Kritik: Belle de Jour - Schöne des Tages (1967)

Kritiker-Bewertung: unterirdischschlechtmittelmässiggutweltklasse 5 / 5

1967 kam Luis Buñuels "Belle de jour" erstmals ins Kino und hat auch bei seiner Wiederaufführung 50 Jahre später nichts von seiner Faszination verloren. Im Mittelpunkt steht die von Catherine Deneuve bravourös gespielte Séverine, eine junge Frau, die hin- und hergerissen ist zwischen kühler Moral und perversen Gelüsten. Es sind krasse Gegensätze, die diesen Film beherrschen und dabei nicht einfach aufeinanderprallen, sondern sich auf irritierende Weise durchdringen.

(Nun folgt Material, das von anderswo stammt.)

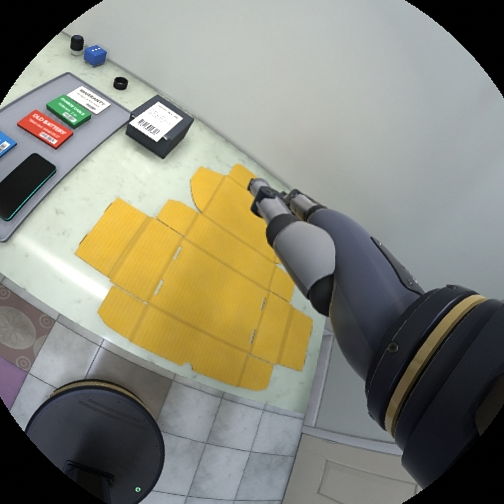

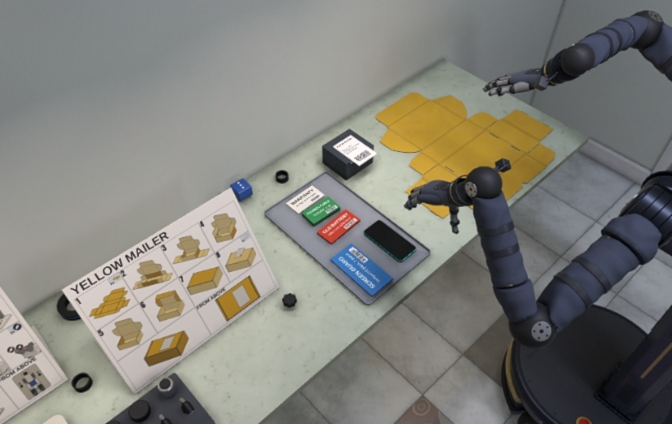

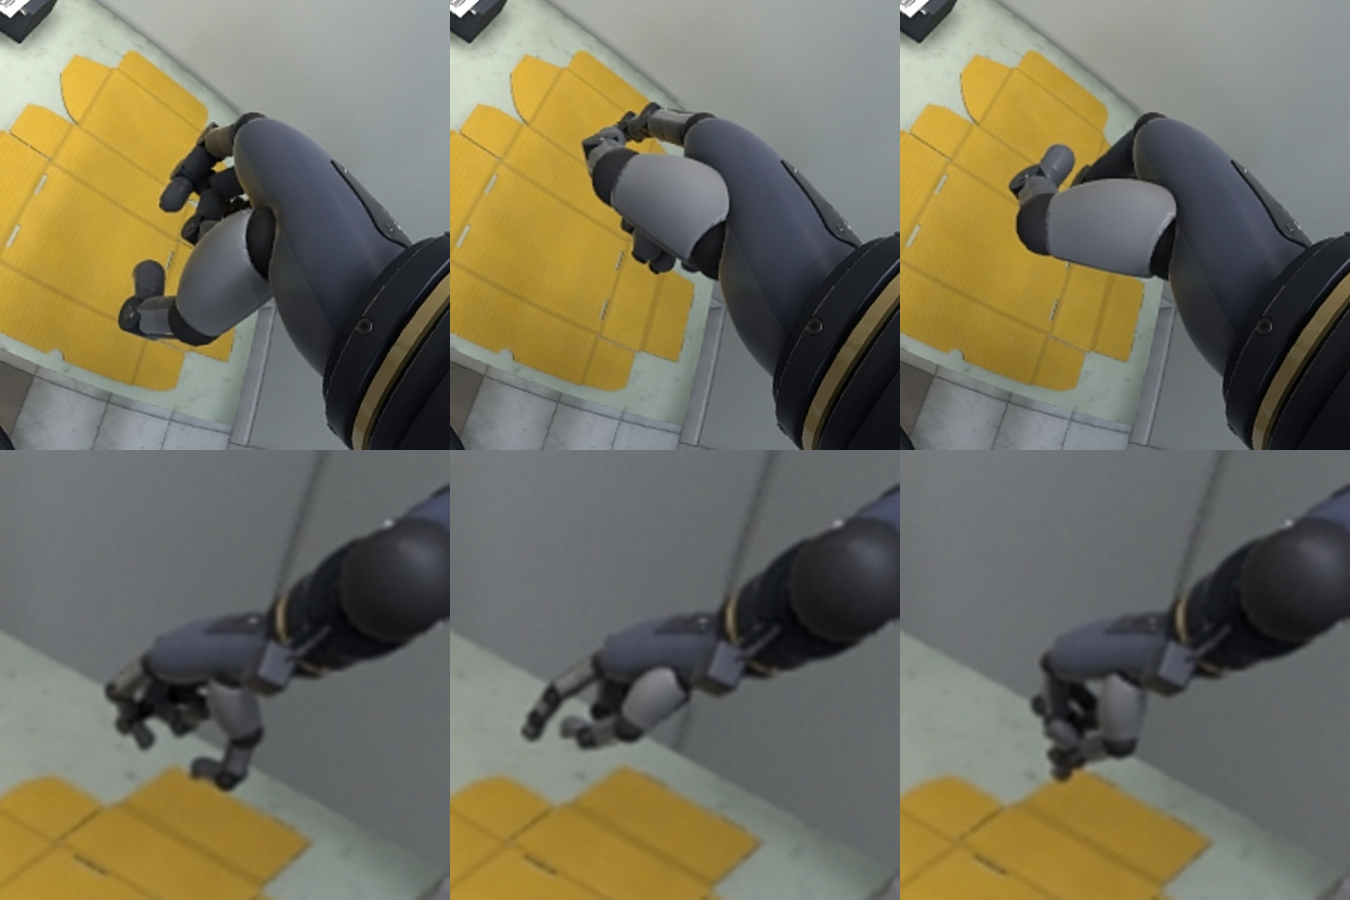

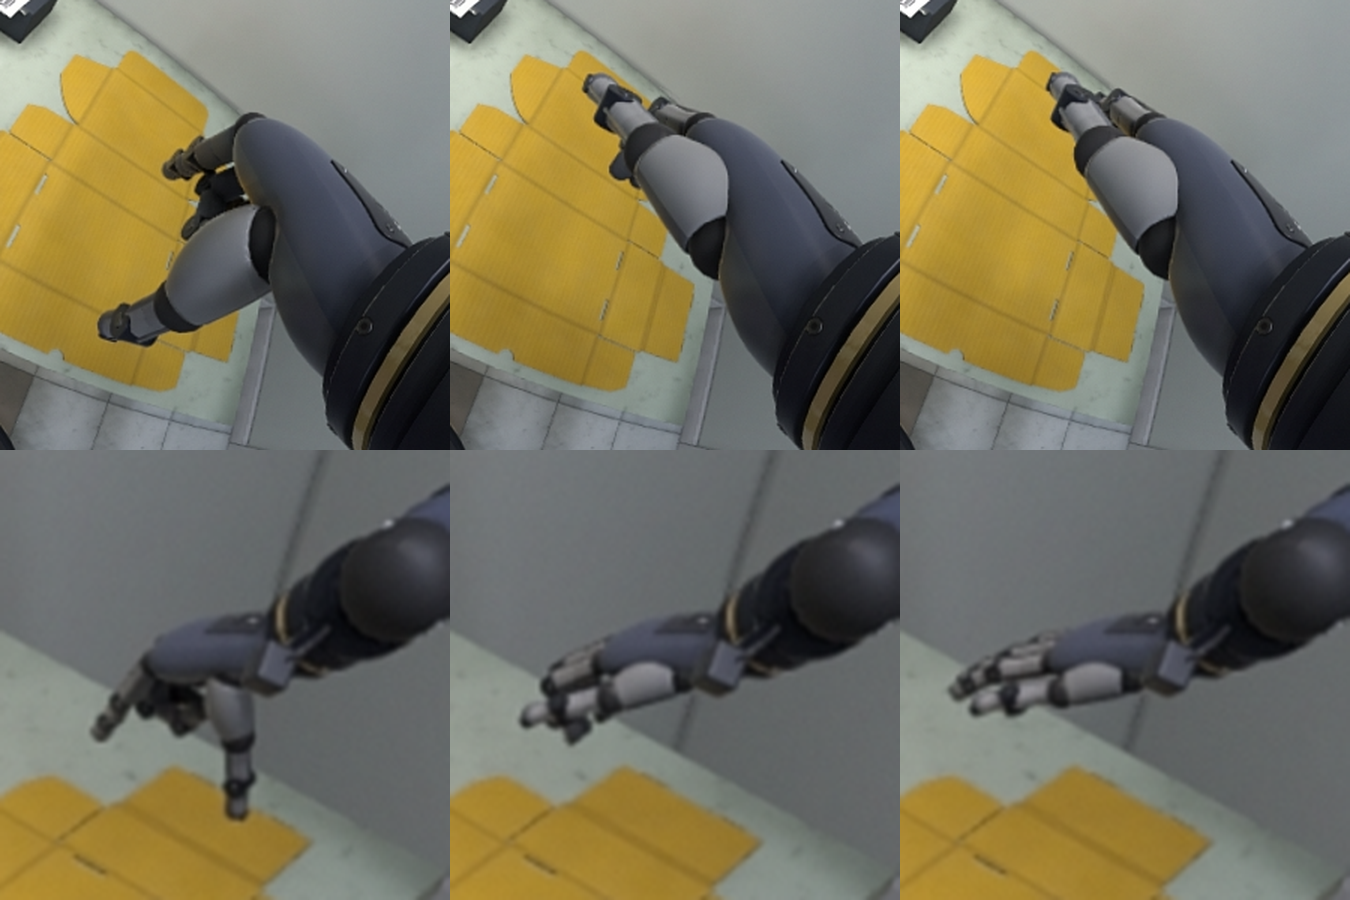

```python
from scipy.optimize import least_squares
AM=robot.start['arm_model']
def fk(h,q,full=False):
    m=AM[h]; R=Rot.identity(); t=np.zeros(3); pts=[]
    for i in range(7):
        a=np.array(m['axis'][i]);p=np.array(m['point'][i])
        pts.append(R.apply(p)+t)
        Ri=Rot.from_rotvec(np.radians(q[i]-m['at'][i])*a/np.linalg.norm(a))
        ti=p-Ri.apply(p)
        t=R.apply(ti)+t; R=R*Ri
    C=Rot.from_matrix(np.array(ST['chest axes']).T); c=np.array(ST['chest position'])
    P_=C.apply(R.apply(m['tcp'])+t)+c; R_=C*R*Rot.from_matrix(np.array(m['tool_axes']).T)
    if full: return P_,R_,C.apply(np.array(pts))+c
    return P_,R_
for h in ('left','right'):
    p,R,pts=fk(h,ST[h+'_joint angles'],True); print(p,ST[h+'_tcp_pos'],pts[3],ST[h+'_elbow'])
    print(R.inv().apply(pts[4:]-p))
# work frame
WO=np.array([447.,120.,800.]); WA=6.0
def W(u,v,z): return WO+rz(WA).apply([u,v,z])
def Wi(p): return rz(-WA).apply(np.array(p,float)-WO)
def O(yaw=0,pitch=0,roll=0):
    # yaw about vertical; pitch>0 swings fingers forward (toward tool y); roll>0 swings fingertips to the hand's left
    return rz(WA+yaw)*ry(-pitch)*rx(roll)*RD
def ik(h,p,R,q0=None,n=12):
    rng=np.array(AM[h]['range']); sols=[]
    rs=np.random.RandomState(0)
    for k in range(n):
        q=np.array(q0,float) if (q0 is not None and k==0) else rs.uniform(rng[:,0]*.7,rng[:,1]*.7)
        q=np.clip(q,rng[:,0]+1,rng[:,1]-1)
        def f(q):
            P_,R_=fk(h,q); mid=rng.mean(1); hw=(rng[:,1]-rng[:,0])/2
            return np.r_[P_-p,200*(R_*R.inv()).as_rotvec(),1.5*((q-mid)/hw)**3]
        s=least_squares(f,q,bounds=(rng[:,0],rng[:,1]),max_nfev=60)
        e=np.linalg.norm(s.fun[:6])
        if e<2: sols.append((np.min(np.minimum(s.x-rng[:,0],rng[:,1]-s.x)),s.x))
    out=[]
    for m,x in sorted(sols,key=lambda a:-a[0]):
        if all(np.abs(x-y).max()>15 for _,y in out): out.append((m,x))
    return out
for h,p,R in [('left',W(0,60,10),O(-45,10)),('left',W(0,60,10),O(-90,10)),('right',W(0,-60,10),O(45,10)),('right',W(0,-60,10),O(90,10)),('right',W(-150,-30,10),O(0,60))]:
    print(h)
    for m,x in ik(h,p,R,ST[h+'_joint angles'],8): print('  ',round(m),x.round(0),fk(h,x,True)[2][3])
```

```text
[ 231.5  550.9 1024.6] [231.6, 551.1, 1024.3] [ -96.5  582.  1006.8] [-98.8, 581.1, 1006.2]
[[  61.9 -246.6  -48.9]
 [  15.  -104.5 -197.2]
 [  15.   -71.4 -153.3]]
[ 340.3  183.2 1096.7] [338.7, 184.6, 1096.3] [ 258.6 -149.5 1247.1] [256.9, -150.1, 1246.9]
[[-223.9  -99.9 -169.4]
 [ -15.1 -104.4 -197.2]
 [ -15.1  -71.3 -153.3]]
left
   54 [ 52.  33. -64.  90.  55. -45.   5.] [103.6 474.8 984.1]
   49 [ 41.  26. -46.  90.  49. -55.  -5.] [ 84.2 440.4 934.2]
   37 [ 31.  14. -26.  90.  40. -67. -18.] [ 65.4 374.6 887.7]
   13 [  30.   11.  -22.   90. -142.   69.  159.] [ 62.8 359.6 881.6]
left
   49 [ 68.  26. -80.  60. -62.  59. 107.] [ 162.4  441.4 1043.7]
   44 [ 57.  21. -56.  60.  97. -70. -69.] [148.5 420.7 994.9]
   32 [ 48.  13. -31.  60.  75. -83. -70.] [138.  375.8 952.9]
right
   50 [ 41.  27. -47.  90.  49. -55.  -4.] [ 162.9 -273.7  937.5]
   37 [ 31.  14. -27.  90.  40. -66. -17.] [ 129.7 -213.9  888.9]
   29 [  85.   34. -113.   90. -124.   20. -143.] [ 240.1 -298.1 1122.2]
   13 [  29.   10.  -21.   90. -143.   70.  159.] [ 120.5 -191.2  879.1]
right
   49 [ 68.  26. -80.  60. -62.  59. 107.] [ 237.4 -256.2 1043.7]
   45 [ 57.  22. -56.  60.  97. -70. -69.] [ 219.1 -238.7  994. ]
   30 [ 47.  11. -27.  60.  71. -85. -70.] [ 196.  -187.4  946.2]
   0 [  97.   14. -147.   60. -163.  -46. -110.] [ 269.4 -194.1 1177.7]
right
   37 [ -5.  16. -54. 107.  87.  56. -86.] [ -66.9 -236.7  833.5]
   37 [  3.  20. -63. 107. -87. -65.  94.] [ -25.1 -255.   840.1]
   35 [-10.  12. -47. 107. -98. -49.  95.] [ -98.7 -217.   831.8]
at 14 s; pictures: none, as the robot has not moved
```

Trieb und Anstand, Traum und Wirklichkeit – dies sind die Pole, zwischen denen Buñuel das Seelenleben der Protagonistin vor den Zuschauern ausbreitet. Während Séverines bürgerliche Existenz zu Beginn anmutet wie ein zur Seifenoper aufgeblasenes Idyll, wird dieses biedere Leben doch von Anfang an von surrealen, oftmals masochistischen Fantasien begleitet. Die Grenzen, falls es sie hier jemals gab, verschwimmen immer mehr und stellen so manche sicher geglaubten Gewissheiten in Frage.

"Belle de jour" ist ein ambivalenter Tagtraum, befreiend und erschreckend zugleich. Neben Deneuves darstellerischer Leistung sowie der betörenden Atmosphäre bietet der Film mit Sacha Viernys anspielungsreicher Bildgestaltung einen weiteren Höhepunkt. So erweist sich Buñuels Klassiker auch ein halbes Jahrhundert nach seiner Uraufführung als unergründliches Meisterwerk.

Fazit: Mit "Belle de jour" kehrt ein echter Klassiker auf die Kinoleinwand zurück. Luis Buñuels Meisterwerk fasziniert mit seiner betörende Atmosphäre, surrealen Einfällen sowie einer großartigen Catherine Deneuve in der Hauptrolle.